More than half (56 percent) of the financial leaders who responded feel board expectations are “unrealistic”, with 53 percent admitting that reduced resources “increase the risk” of serious mistakes.

 

Tim Vine, head of trade credit for UK & Ireland at Dun & Bradstreet, said: “Suddenly, teams who have reduced in size now have to manage a complex dual role – business gatekeeper and revenue creator.

 

“Despite the challenges CFOs clearly face, these two roles are not opposites.
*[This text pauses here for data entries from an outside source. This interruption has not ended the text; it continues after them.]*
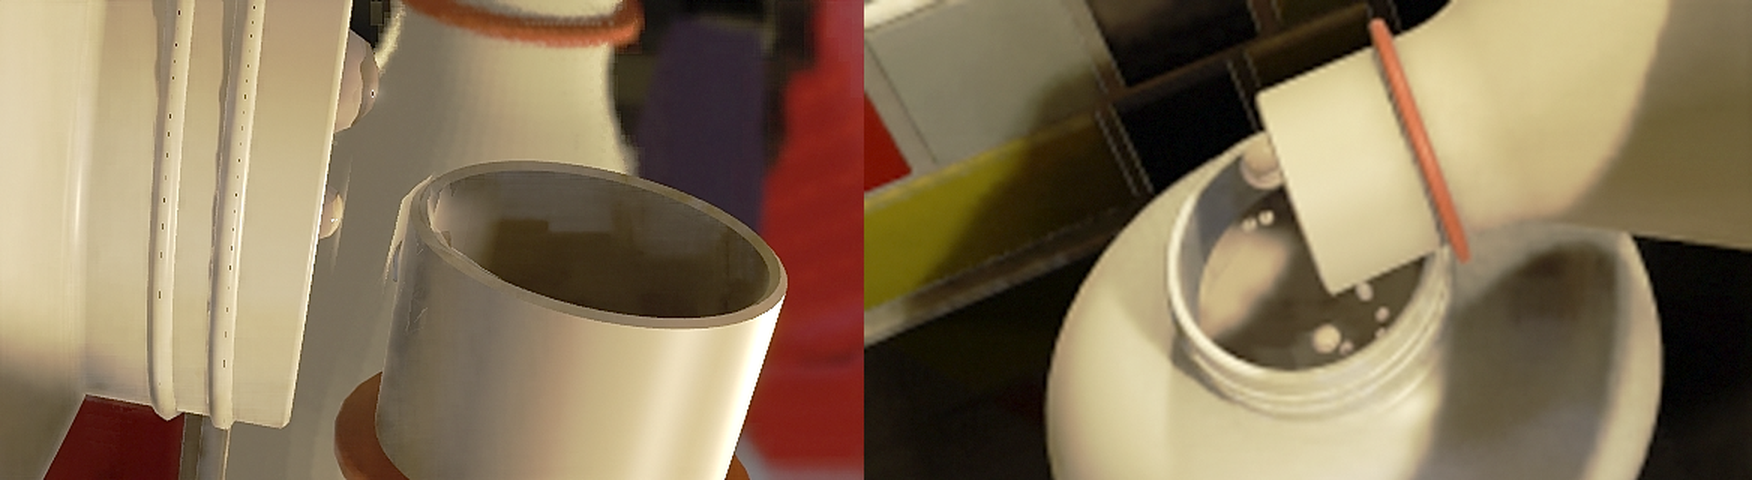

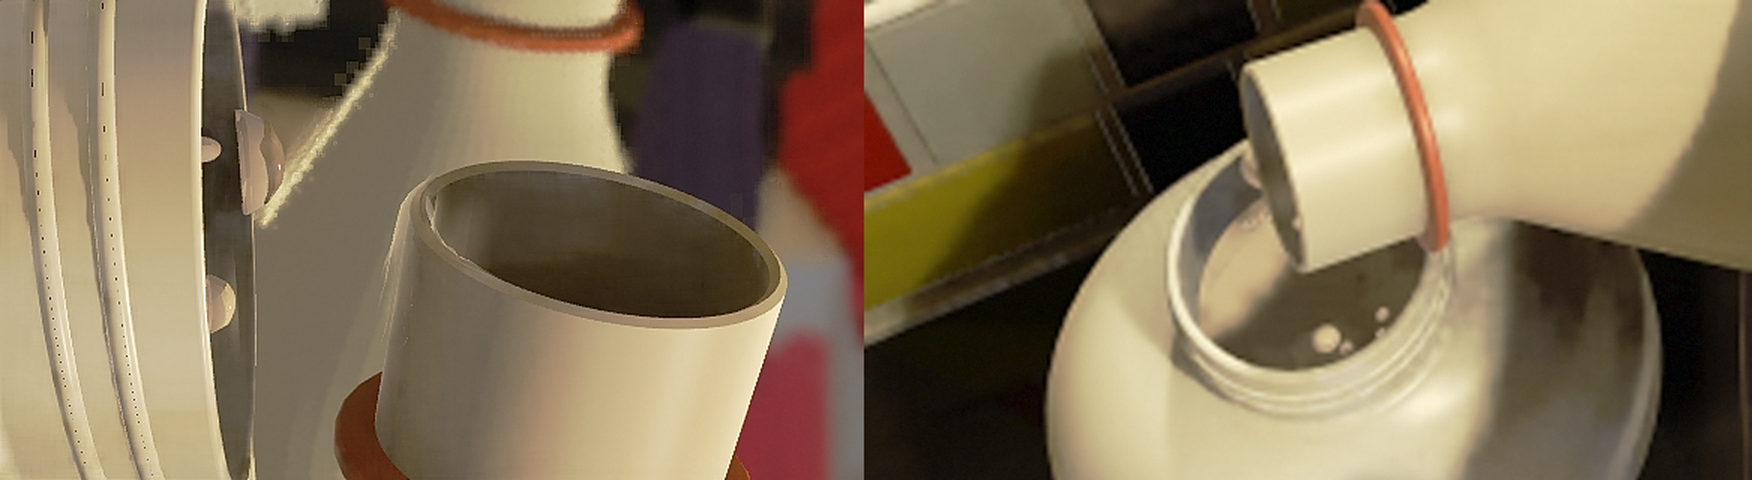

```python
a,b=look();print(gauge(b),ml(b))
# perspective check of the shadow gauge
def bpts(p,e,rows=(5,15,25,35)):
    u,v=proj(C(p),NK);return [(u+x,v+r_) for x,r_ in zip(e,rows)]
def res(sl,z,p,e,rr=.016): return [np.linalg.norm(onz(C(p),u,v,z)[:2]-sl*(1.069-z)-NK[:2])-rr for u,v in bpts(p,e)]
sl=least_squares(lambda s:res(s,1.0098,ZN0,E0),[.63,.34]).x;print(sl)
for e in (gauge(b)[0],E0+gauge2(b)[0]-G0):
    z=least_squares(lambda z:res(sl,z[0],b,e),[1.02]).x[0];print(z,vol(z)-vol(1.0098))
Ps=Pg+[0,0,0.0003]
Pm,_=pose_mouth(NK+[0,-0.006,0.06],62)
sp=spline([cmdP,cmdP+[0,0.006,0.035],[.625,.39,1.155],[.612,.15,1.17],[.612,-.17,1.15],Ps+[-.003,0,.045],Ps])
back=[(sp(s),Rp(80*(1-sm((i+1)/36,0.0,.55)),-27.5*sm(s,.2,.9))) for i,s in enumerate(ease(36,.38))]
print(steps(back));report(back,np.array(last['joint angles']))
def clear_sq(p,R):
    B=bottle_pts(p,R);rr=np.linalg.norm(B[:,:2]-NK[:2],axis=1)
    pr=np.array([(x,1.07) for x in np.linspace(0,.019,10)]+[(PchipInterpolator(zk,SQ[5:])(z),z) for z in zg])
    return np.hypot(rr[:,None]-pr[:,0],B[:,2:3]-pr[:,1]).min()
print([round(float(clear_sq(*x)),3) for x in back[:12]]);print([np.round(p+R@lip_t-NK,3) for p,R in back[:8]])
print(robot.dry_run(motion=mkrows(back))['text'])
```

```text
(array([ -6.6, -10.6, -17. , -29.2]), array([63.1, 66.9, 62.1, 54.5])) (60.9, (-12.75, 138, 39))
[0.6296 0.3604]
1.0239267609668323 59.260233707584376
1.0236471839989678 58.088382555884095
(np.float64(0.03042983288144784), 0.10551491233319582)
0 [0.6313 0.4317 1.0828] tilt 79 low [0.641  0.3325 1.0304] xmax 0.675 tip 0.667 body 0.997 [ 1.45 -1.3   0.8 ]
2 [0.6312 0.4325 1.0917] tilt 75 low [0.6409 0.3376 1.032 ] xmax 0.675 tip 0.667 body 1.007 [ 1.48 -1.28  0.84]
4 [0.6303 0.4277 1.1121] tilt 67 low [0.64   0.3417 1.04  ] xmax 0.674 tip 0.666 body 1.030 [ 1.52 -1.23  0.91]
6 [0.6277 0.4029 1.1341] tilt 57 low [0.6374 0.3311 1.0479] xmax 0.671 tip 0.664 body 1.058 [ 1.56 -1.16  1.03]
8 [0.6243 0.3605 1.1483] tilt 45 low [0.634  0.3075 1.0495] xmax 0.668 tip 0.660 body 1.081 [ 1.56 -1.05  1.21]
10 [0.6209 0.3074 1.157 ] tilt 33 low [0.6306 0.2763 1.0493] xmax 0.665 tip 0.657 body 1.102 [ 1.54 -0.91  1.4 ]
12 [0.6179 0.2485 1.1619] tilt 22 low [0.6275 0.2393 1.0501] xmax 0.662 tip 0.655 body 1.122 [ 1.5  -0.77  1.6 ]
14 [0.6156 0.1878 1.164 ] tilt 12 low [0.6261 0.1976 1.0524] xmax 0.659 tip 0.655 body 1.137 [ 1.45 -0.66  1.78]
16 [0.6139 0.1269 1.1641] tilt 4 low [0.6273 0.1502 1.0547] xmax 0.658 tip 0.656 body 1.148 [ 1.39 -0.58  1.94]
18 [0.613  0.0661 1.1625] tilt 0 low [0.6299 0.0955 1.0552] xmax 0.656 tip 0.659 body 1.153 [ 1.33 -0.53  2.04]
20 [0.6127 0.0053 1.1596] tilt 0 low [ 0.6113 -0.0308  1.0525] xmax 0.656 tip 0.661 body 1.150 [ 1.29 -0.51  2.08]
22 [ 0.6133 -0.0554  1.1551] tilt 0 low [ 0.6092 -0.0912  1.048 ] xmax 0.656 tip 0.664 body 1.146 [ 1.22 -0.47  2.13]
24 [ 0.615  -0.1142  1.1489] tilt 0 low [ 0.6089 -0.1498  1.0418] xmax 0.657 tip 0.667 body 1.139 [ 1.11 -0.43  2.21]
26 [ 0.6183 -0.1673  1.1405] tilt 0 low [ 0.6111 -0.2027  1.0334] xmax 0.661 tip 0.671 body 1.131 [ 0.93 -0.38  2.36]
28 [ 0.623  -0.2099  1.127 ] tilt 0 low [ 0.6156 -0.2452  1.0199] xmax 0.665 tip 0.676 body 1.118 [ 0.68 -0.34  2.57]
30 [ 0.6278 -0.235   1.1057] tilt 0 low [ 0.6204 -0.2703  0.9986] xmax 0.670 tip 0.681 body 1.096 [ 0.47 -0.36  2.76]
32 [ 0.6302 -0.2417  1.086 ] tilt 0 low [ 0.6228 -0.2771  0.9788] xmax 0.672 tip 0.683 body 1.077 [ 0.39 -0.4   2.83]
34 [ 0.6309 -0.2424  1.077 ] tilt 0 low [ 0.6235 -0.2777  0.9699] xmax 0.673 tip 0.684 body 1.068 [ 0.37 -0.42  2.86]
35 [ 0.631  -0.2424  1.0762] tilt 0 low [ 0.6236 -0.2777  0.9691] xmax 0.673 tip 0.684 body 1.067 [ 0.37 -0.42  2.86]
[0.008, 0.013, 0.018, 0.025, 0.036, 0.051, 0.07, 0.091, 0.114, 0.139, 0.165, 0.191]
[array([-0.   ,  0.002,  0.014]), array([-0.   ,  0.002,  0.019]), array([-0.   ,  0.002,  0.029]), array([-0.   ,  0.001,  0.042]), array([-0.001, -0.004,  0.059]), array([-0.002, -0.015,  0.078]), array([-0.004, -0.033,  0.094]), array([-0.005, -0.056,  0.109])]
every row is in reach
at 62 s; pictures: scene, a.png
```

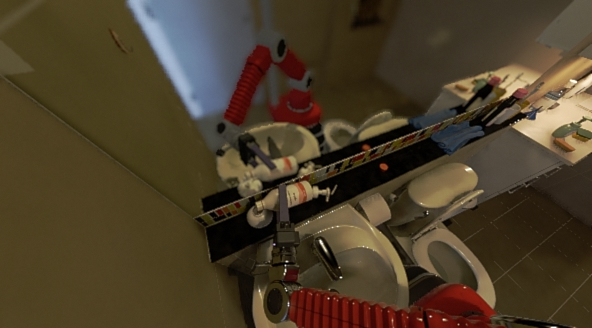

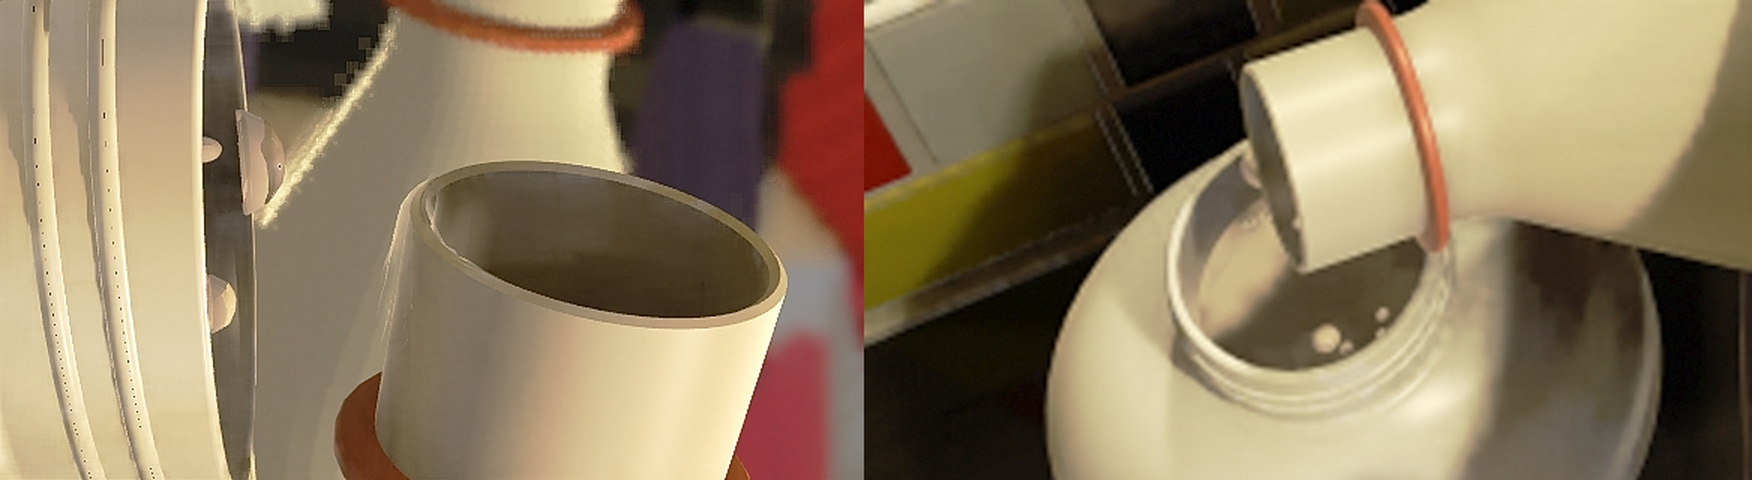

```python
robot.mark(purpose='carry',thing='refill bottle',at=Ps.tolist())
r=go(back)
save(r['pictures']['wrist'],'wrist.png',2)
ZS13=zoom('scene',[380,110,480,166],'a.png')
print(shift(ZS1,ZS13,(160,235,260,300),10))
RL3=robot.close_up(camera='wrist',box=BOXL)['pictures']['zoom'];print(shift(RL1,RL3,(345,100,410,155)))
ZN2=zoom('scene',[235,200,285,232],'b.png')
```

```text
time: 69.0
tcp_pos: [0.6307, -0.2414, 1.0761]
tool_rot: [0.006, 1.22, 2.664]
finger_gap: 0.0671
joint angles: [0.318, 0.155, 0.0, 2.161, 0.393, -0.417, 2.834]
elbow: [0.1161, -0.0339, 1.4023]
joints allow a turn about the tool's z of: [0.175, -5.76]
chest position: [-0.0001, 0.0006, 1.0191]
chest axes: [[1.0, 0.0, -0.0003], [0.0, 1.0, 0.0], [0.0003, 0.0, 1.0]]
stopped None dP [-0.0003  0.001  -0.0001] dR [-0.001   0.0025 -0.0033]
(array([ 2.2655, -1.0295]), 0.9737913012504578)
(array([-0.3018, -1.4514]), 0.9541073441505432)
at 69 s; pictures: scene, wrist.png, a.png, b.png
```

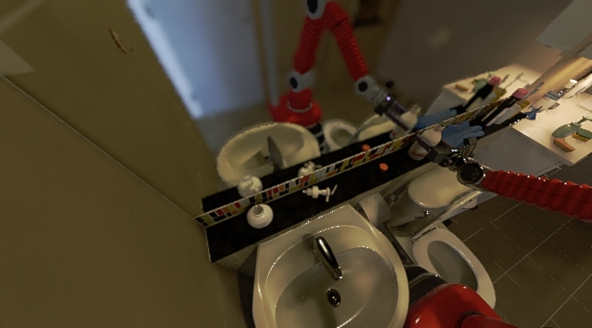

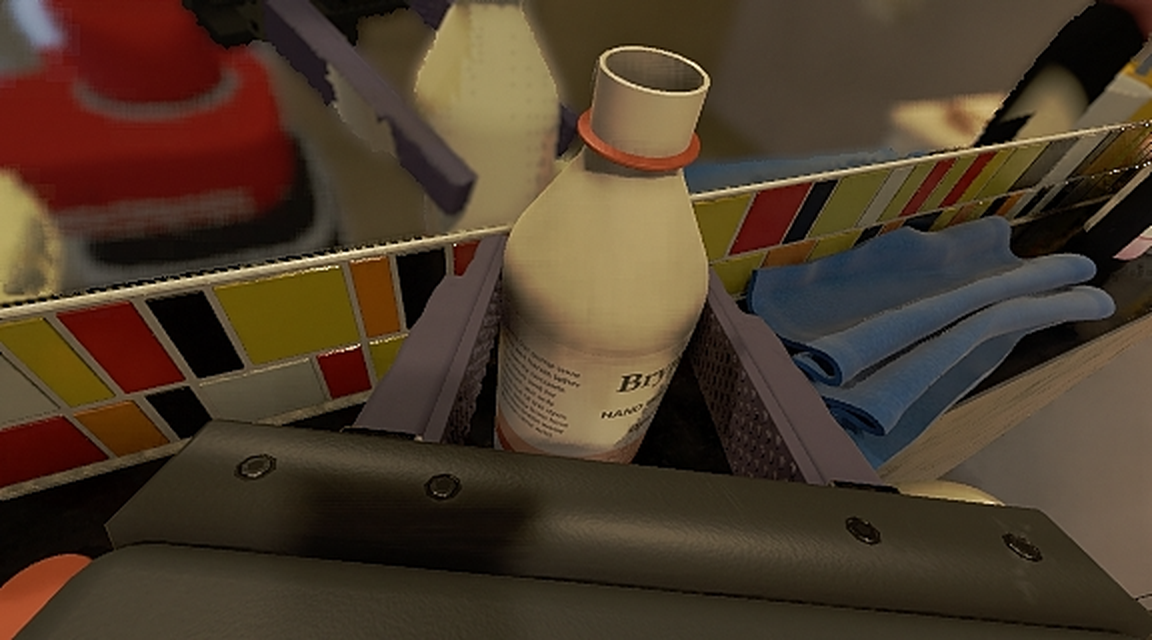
Protection and growth can go hand-in-hand, but only when they are underpinned and supported by the resource, tools and data to allow for smarter decisions that will grow the business.”

 

Two of the key business protection issues CFOs face are the implementation of IFRS9 and GDPR.

 

Vine explained that the role of the financial decision maker has transformed over the last few years and that while many (74 percent) financial leaders feel this has been a positive shift overall, it’s still a “major challenge”.

 

Nearly all (97 percent) of the CFOs and directors said their role has changed during the past three years. The responses also showed that:

 

- Almost two-thirds (59 percent) suggest their organisation sometimes rushes through the compliance process to support revenue-generating activity;

 

- More than half (55 percent) of CFOs and directors feel uncomfortable with the extent to which their business sometimes “gambles” on risk management;

 

- Financial leaders know how vital data is to making smart decisions, but are being held back by lack of skills (23 percent), lack of investment in tech (21 percent) and inaccurate data (20 percent).